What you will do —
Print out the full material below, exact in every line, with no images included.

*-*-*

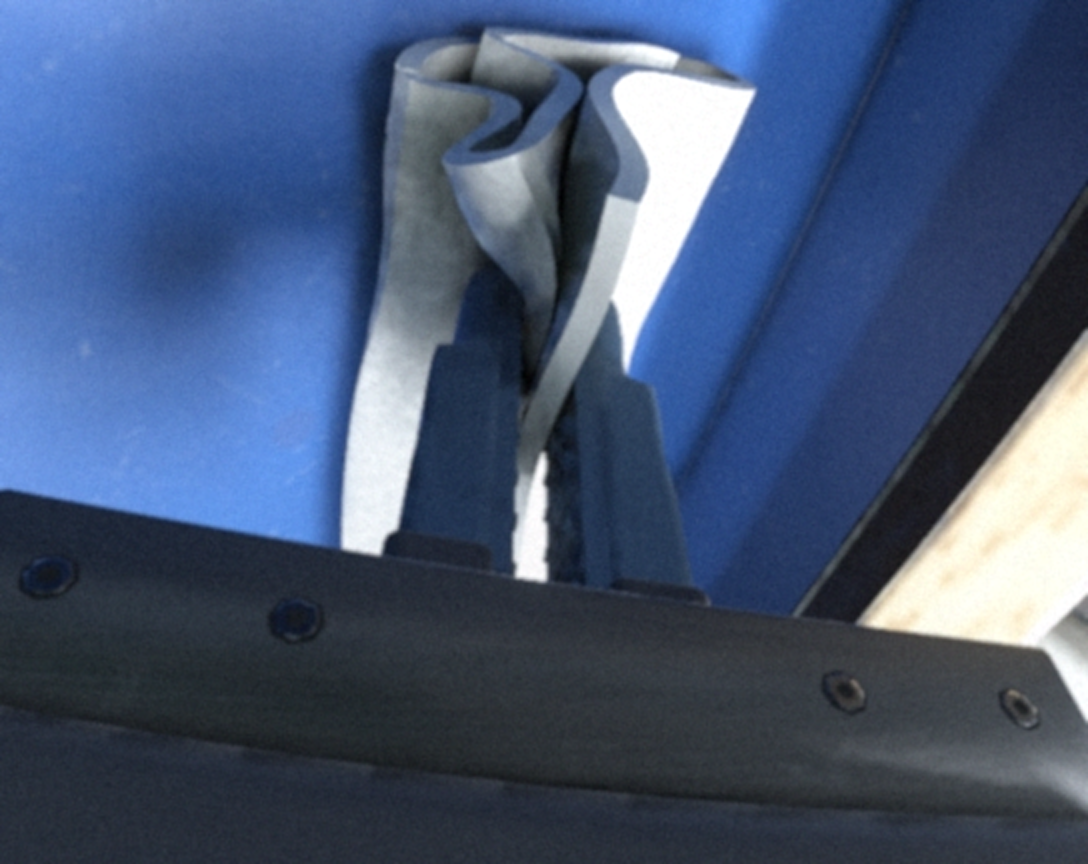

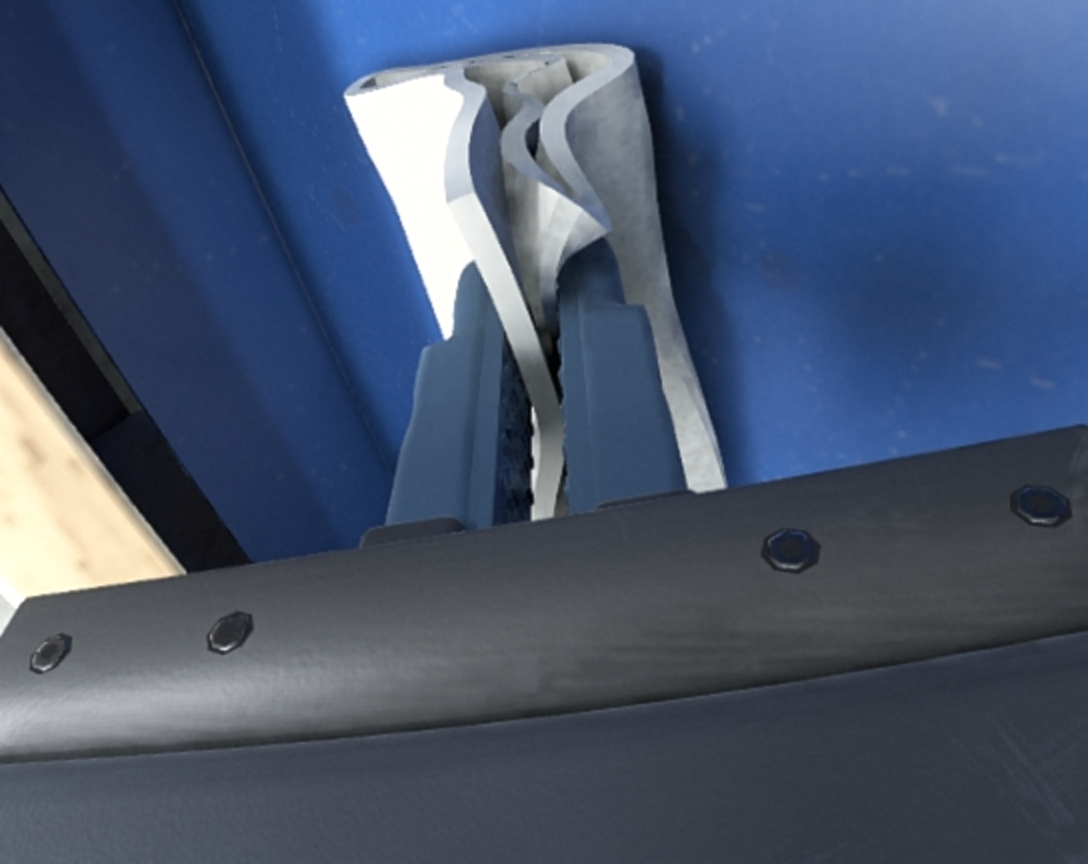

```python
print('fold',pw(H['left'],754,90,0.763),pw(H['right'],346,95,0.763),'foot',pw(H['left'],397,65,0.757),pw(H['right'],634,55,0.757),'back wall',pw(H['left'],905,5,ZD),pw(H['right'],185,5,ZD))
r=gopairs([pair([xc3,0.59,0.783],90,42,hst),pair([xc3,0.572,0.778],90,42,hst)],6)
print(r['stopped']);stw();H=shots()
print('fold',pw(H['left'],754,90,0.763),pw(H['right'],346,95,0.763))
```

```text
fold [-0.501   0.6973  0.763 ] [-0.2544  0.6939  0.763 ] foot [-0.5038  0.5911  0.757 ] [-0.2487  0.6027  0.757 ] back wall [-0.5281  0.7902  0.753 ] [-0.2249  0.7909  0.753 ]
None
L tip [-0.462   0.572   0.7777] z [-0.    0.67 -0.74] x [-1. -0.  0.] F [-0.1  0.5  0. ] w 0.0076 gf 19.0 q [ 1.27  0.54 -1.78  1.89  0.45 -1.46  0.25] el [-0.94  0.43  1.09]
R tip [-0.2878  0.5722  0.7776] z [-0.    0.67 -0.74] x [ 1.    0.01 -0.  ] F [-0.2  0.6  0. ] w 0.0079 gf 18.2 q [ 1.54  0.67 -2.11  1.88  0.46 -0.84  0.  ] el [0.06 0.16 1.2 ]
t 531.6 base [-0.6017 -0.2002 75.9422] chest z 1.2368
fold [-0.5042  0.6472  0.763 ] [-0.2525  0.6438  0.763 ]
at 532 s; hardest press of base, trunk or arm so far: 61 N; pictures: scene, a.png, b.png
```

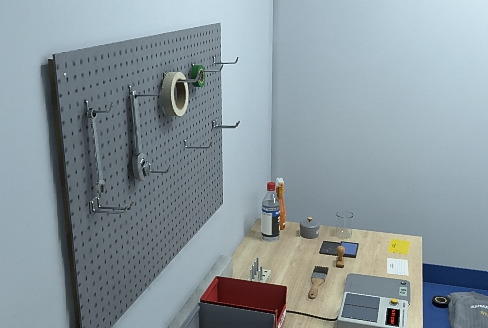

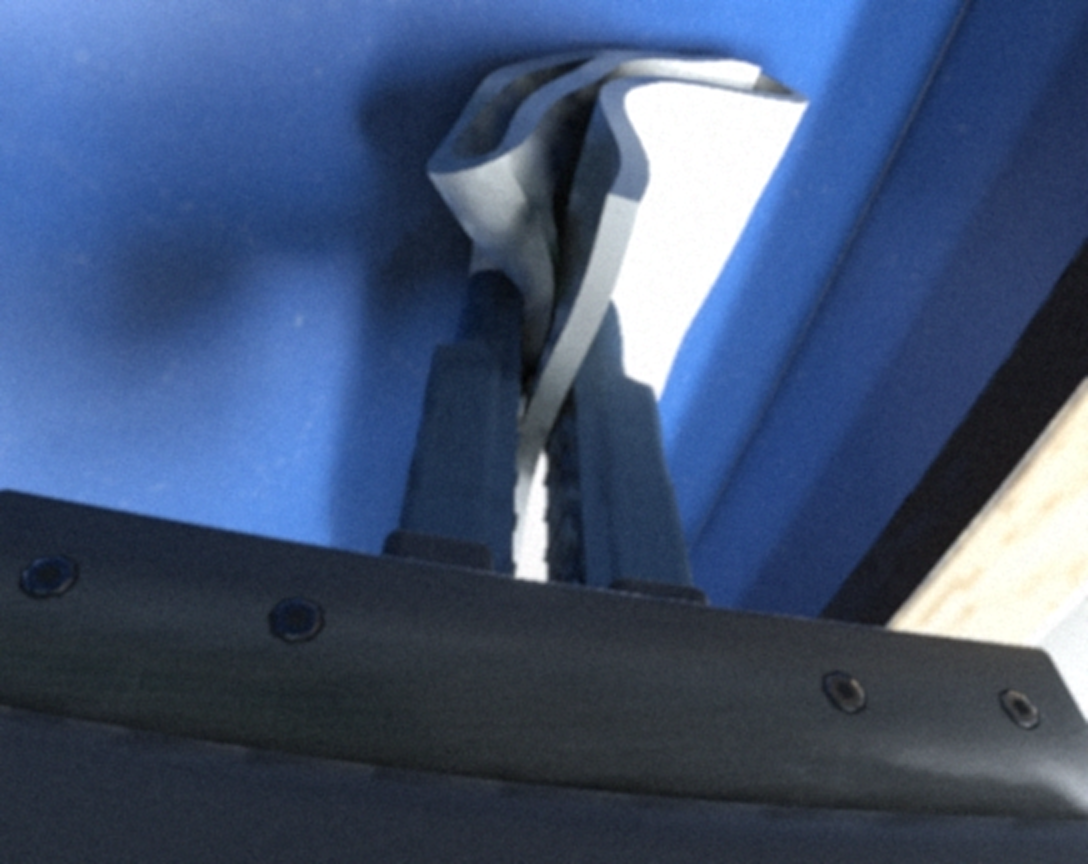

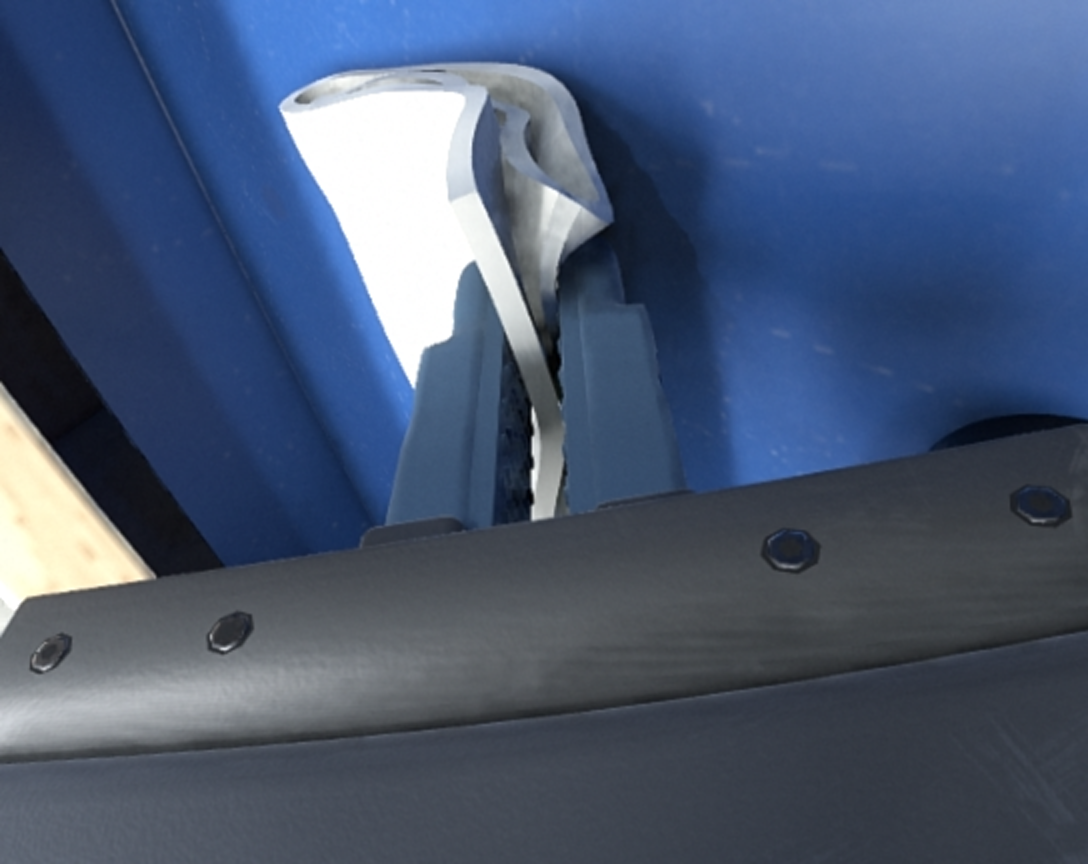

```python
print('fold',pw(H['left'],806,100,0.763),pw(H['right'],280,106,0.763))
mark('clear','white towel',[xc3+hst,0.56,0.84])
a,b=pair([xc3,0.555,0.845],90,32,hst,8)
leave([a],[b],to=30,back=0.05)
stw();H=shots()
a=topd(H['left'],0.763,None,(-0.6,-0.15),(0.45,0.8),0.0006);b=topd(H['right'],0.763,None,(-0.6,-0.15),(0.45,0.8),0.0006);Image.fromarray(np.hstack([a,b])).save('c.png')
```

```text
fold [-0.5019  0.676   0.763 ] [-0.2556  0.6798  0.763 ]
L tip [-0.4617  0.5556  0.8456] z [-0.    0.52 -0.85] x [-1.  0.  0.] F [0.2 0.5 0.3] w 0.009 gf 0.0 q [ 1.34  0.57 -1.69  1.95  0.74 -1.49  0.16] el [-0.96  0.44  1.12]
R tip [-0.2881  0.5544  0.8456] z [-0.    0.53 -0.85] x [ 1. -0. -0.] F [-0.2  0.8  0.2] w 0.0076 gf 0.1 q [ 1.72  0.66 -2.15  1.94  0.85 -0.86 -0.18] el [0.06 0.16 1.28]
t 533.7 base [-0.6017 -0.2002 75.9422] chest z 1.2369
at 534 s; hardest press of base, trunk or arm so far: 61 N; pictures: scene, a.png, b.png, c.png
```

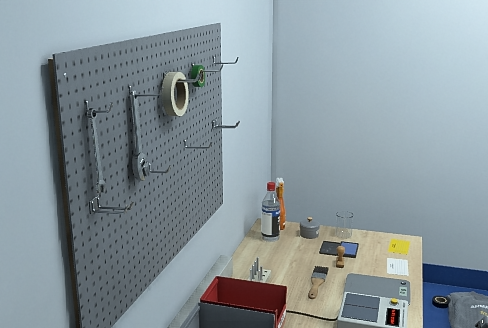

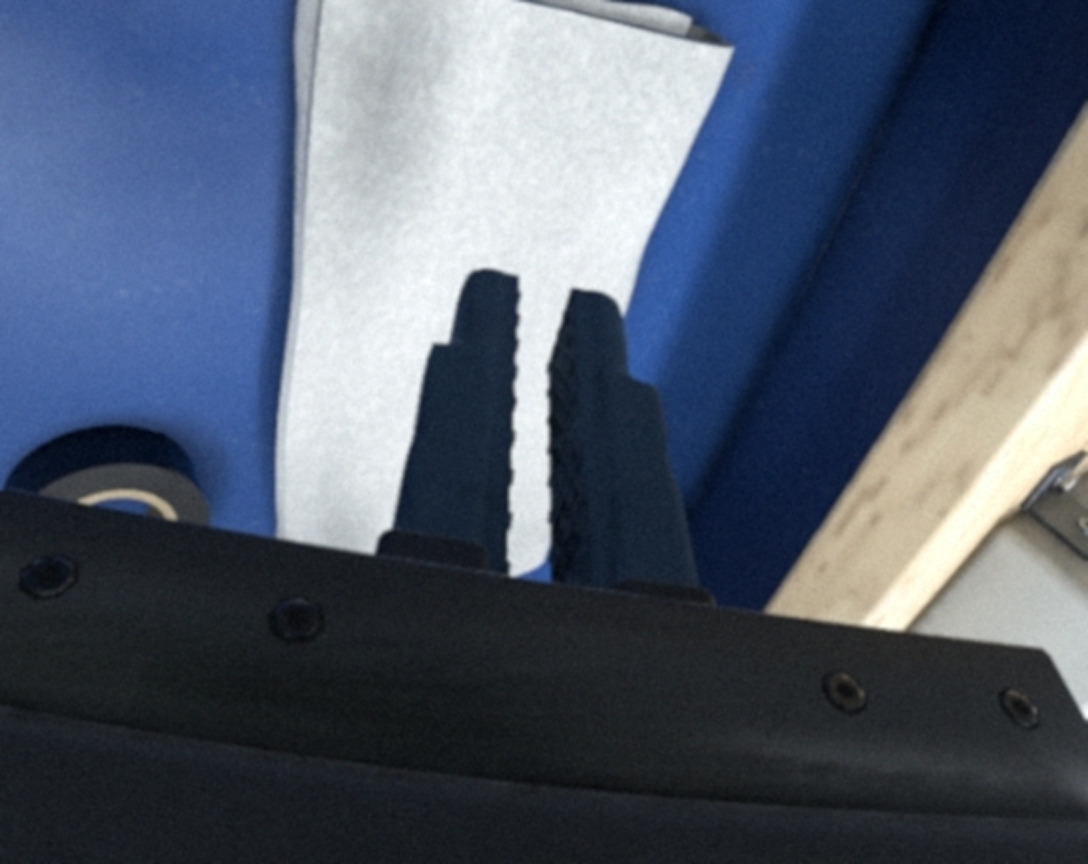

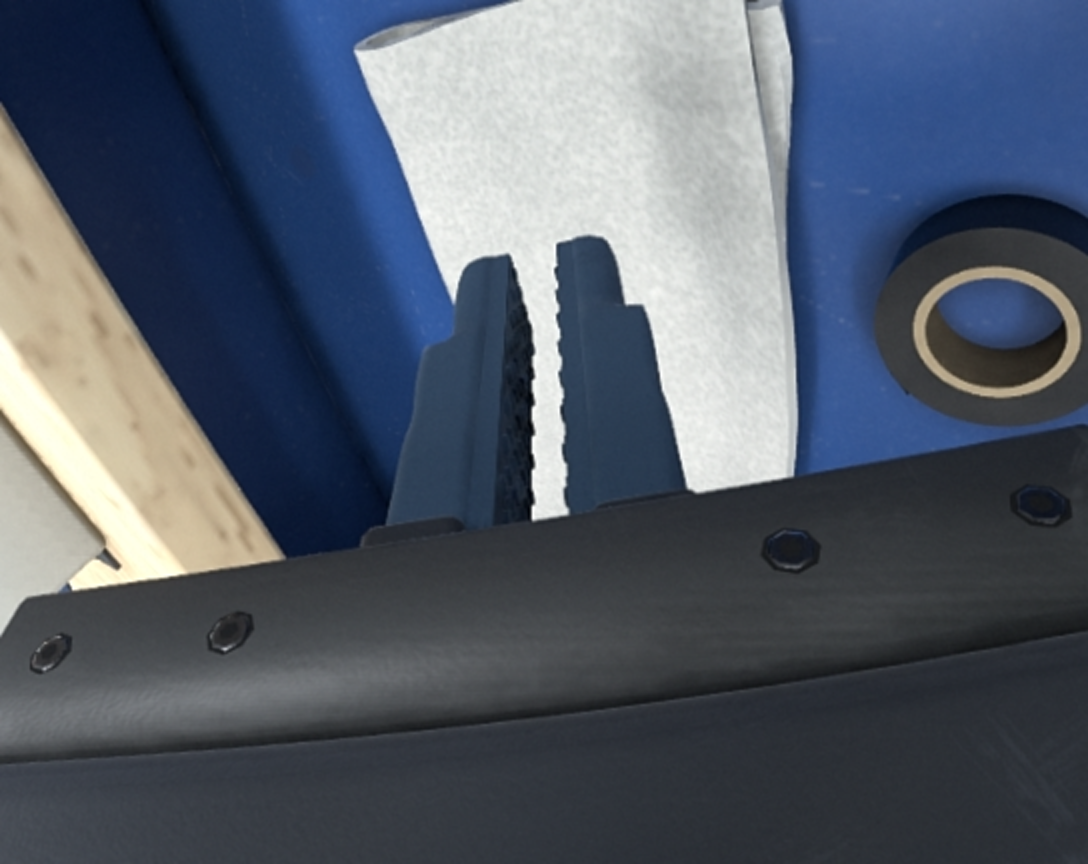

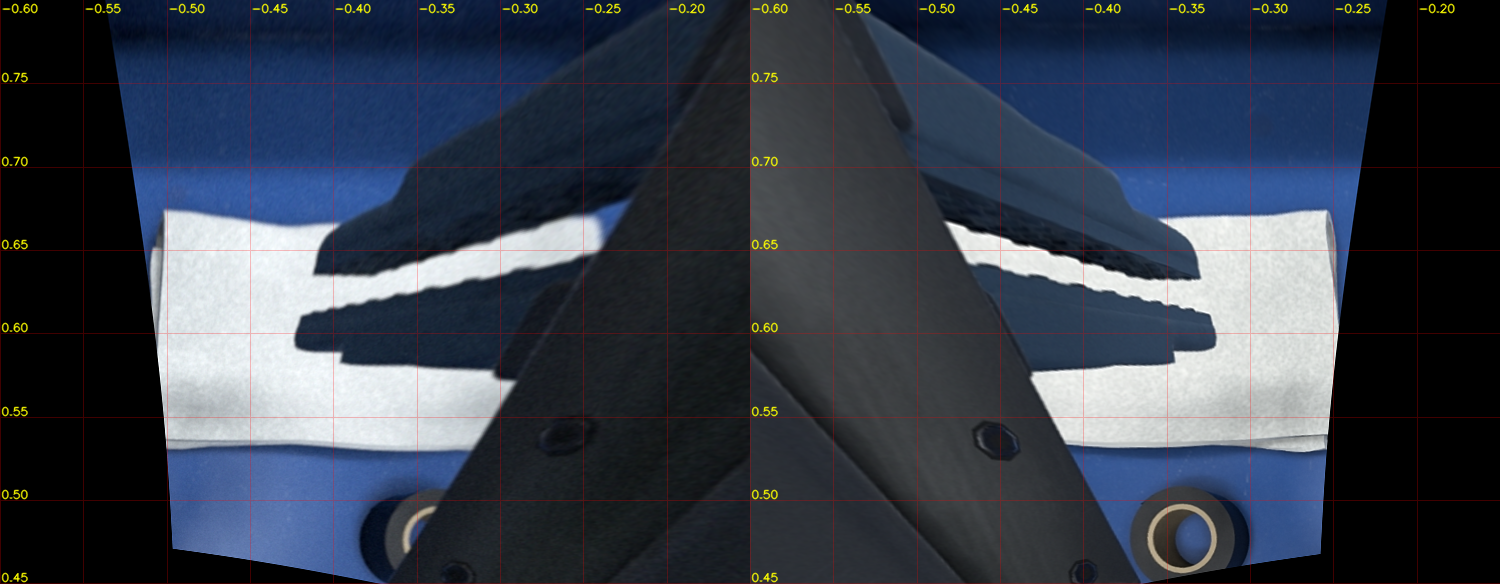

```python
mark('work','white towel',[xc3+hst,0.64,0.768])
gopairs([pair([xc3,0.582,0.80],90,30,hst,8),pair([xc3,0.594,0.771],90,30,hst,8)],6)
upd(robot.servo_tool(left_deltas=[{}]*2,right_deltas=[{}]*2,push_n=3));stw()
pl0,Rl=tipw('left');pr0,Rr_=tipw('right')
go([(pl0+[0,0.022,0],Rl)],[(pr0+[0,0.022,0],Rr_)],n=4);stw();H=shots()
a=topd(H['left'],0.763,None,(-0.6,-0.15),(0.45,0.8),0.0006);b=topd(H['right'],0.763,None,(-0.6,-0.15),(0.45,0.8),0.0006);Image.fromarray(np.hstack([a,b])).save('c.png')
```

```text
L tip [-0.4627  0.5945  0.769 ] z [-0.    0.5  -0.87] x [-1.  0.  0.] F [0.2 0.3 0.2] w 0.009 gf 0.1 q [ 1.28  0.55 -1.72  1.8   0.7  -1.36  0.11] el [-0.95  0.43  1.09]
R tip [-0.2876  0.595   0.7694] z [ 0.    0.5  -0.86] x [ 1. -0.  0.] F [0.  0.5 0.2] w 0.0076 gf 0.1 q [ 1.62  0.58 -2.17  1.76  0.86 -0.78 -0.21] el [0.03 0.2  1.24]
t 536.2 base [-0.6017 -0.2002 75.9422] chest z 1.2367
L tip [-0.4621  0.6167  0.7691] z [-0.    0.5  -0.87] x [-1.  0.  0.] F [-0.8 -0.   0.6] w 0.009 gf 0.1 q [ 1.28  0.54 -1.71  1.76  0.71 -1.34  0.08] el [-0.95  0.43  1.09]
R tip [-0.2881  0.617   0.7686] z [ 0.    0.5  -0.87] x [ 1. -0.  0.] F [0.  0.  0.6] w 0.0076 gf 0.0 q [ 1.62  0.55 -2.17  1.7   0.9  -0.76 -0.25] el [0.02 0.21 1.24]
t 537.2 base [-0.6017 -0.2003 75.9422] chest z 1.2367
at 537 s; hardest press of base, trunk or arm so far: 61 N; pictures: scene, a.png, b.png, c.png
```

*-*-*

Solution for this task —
```python
print('fold',pw(H['left'],754,90,0.763),pw(H['right'],346,95,0.763),'foot',pw(H['left'],397,65,0.757),pw(H['right'],634,55,0.757),'back wall',pw(H['left'],905,5,ZD),pw(H['right'],185,5,ZD))
r=gopairs([pair([xc3,0.59,0.783],90,42,hst),pair([xc3,0.572,0.778],90,42,hst)],6)
print(r['stopped']);stw();H=shots()
print('fold',pw(H['left'],754,90,0.763),pw(H['right'],346,95,0.763))
```

```text
fold [-0.501   0.6973  0.763 ] [-0.2544  0.6939  0.763 ] foot [-0.5038  0.5911  0.757 ] [-0.2487  0.6027  0.757 ] back wall [-0.5281  0.7902  0.753 ] [-0.2249  0.7909  0.753 ]
None
L tip [-0.462   0.572   0.7777] z [-0.    0.67 -0.74] x [-1. -0.  0.] F [-0.1  0.5  0. ] w 0.0076 gf 19.0 q [ 1.27  0.54 -1.78  1.89  0.45 -1.46  0.25] el [-0.94  0.43  1.09]
R tip [-0.2878  0.5722  0.7776] z [-0.    0.67 -0.74] x [ 1.    0.01 -0.  ] F [-0.2  0.6  0. ] w 0.0079 gf 18.2 q [ 1.54  0.67 -2.11  1.88  0.46 -0.84  0.  ] el [0.06 0.16 1.2 ]
t 531.6 base [-0.6017 -0.2002 75.9422] chest z 1.2368
fold [-0.5042  0.6472  0.763 ] [-0.2525  0.6438  0.763 ]
at 532 s; hardest press of base, trunk or arm so far: 61 N; pictures: scene, a.png, b.png
```




```python
print('fold',pw(H['left'],806,100,0.763),pw(H['right'],280,106,0.763))
mark('clear','white towel',[xc3+hst,0.56,0.84])
a,b=pair([xc3,0.555,0.845],90,32,hst,8)
leave([a],[b],to=30,back=0.05)
stw();H=shots()
a=topd(H['left'],0.763,None,(-0.6,-0.15),(0.45,0.8),0.0006);b=topd(H['right'],0.763,None,(-0.6,-0.15),(0.45,0.8),0.0006);Image.fromarray(np.hstack([a,b])).save('c.png')
```

```text
fold [-0.5019  0.676   0.763 ] [-0.2556  0.6798  0.763 ]
L tip [-0.4617  0.5556  0.8456] z [-0.    0.52 -0.85] x [-1.  0.  0.] F [0.2 0.5 0.3] w 0.009 gf 0.0 q [ 1.34  0.57 -1.69  1.95  0.74 -1.49  0.16] el [-0.96  0.44  1.12]
R tip [-0.2881  0.5544  0.8456] z [-0.    0.53 -0.85] x [ 1. -0. -0.] F [-0.2  0.8  0.2] w 0.0076 gf 0.1 q [ 1.72  0.66 -2.15  1.94  0.85 -0.86 -0.18] el [0.06 0.16 1.28]
t 533.7 base [-0.6017 -0.2002 75.9422] chest z 1.2369
at 534 s; hardest press of base, trunk or arm so far: 61 N; pictures: scene, a.png, b.png, c.png
```





```python
mark('work','white towel',[xc3+hst,0.64,0.768])
gopairs([pair([xc3,0.582,0.80],90,30,hst,8),pair([xc3,0.594,0.771],90,30,hst,8)],6)
upd(robot.servo_tool(left_deltas=[{}]*2,right_deltas=[{}]*2,push_n=3));stw()
pl0,Rl=tipw('left');pr0,Rr_=tipw('right')
go([(pl0+[0,0.022,0],Rl)],[(pr0+[0,0.022,0],Rr_)],n=4);stw();H=shots()
a=topd(H['left'],0.763,None,(-0.6,-0.15),(0.45,0.8),0.0006);b=topd(H['right'],0.763,None,(-0.6,-0.15),(0.45,0.8),0.0006);Image.fromarray(np.hstack([a,b])).save('c.png')
```

```text
L tip [-0.4627  0.5945  0.769 ] z [-0.    0.5  -0.87] x [-1.  0.  0.] F [0.2 0.3 0.2] w 0.009 gf 0.1 q [ 1.28  0.55 -1.72  1.8   0.7  -1.36  0.11] el [-0.95  0.43  1.09]
R tip [-0.2876  0.595   0.7694] z [ 0.    0.5  -0.86] x [ 1. -0.  0.] F [0.  0.5 0.2] w 0.0076 gf 0.1 q [ 1.62  0.58 -2.17  1.76  0.86 -0.78 -0.21] el [0.03 0.2  1.24]
t 536.2 base [-0.6017 -0.2002 75.9422] chest z 1.2367
L tip [-0.4621  0.6167  0.7691] z [-0.    0.5  -0.87] x [-1.  0.  0.] F [-0.8 -0.   0.6] w 0.009 gf 0.1 q [ 1.28  0.54 -1.71  1.76  0.71 -1.34  0.08] el [-0.95  0.43  1.09]
R tip [-0.2881  0.617   0.7686] z [ 0.    0.5  -0.87] x [ 1. -0.  0.] F [0.  0.  0.6] w 0.0076 gf 0.0 q [ 1.62  0.55 -2.17  1.7   0.9  -0.76 -0.25] el [0.02 0.21 1.24]
t 537.2 base [-0.6017 -0.2003 75.9422] chest z 1.2367
at 537 s; hardest press of base, trunk or arm so far: 61 N; pictures: scene, a.png, b.png, c.png
```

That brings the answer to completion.